Lithium-ion battery electric bicycles currently come from a variety of brands, including Giant, Kaiqi, Jieaobi, and Tuer. The power performance of lithium-ion battery electric bicycles is similar to that of lead-acid battery (basic electric bicycles). Charging takes 6-8 hours, and depending on the battery capacity, they can travel 30-45 kilometers. They weigh only about 1/5 of lead-acid batteries. The biggest advantage of lithium-ion battery electric bicycles is their long lifespan. The high price of lithium-ion batteries globally is only superficially apparent; in reality, the cost is similar to that of lead-acid batteries. Currently, lithium-ion batteries generally have a 2-year warranty, while lead-acid batteries have a 1-year warranty.
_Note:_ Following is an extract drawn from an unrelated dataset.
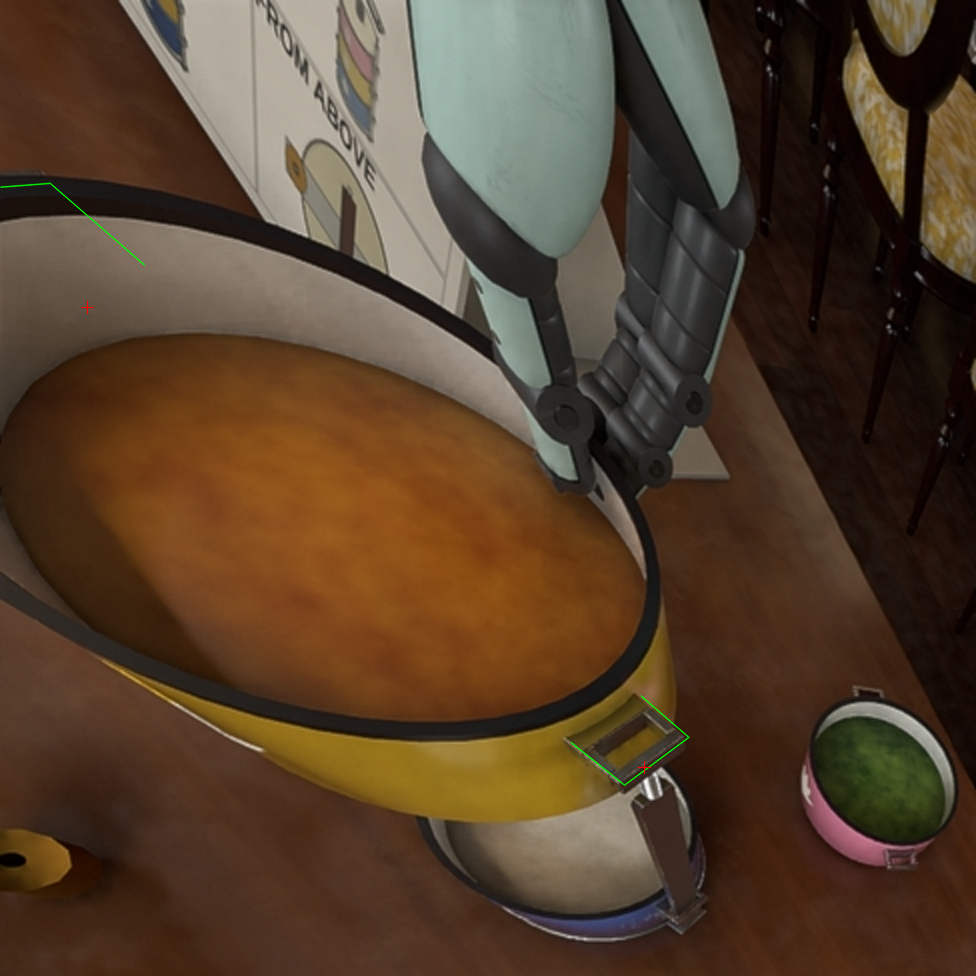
2. Lithium batteries have activation-free characteristics.
It's important to note that lithium batteries enter a dormant state after being stored for a period of time, at which point their capacity is lower than normal, and their usage time is shortened. However, lithium batteries are easily activated; just 3-5 normal charge-discharge cycles are sufficient to activate the battery and restore its normal capacity. Due to the inherent characteristics of lithium batteries, they have virtually no memory effect. Therefore, users do not need special methods or equipment to activate new lithium batteries.
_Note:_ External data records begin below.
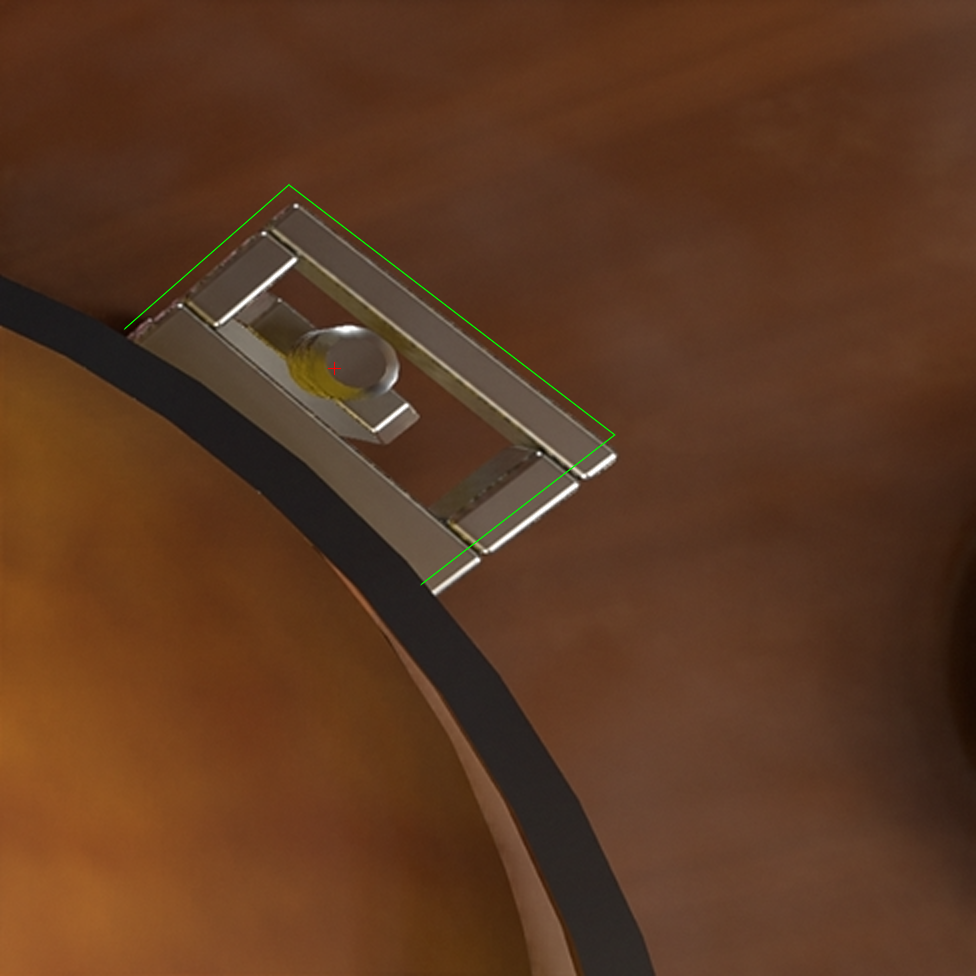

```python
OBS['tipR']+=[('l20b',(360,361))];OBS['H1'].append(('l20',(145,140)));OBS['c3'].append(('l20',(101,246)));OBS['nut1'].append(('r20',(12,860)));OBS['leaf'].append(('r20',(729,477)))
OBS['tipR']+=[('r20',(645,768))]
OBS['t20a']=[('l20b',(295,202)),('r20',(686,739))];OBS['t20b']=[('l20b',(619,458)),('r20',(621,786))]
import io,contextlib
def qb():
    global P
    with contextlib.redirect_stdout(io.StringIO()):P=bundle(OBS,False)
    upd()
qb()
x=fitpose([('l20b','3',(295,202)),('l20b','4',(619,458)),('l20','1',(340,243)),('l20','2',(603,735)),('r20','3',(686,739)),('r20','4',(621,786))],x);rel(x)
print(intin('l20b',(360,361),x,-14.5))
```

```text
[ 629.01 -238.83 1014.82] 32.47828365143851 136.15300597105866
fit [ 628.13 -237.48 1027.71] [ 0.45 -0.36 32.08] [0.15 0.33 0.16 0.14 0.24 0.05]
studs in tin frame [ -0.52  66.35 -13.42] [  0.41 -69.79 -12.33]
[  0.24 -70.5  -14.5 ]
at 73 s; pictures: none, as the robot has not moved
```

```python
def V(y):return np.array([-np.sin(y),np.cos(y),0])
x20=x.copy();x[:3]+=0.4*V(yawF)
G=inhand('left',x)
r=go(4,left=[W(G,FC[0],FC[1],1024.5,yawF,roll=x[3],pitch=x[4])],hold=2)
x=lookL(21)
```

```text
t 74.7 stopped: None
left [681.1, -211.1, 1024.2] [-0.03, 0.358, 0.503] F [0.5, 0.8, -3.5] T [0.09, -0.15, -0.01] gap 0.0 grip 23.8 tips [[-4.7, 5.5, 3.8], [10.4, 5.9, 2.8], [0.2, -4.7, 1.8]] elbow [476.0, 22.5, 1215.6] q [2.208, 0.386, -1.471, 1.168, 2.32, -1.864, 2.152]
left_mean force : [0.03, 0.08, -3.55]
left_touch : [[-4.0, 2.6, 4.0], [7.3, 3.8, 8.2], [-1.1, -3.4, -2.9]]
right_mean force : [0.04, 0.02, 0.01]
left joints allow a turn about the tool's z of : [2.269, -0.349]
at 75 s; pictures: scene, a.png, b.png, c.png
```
3. Lithium batteries have a memory effect.
Consumers have always worried about the memory effect when charging lead-acid and nickel batteries. However, with lithium batteries, everyone can breathe a sigh of relief, as they do not have a memory effect. If some consumers still don't know how to charge lithium batteries, they might want to read the following information.
1. The high price of lithium battery electric vehicles is mainly due to lithium batteries.
Currently, lithium battery electric bicycles are generally several hundred to a thousand yuan more expensive than lead-acid battery electric bicycles, making them difficult for consumers to accept in the market. Lithium batteries are lightweight, environmentally friendly, and do not cause pollution after disposal. Once the application technology matures and market sales increase, the price of lithium battery electric bicycles will decrease.
2. Overcharging lithium batteries can be counterproductive.
Lithium batteries and chargers automatically stop charging once the battery is fully charged; there is no "trickle" charging for 10+ hours as claimed by nickel-cadmium chargers. In other words, leaving your lithium battery on the charger after it's fully charged is pointless. Furthermore, no one can guarantee that the battery's charge/discharge protection circuitry will never change or that its quality will be flawless, so your battery will be constantly teetering on the edge of danger. This is another reason why we oppose prolonged charging.
Furthermore, in some electric vehicles, if the charger is not removed after a certain charging time, the system will not only not stop charging but will also begin a discharge-charge cycle. While the manufacturers may have their reasons for this practice, it is clearly detrimental to battery life. Therefore, when purchasing lithium batteries...
3. The power performance of lithium batteries needs to be improved.
Lithium batteries are much less resistant to fluctuations in charge and discharge than lead-acid batteries. This is one of the main reasons why lithium batteries cannot be effectively used in high-power vehicles, resulting in reduced durability.
After purchasing an electric vehicle, consult the manufacturer or dealer to ensure proper maintenance of the lithium battery.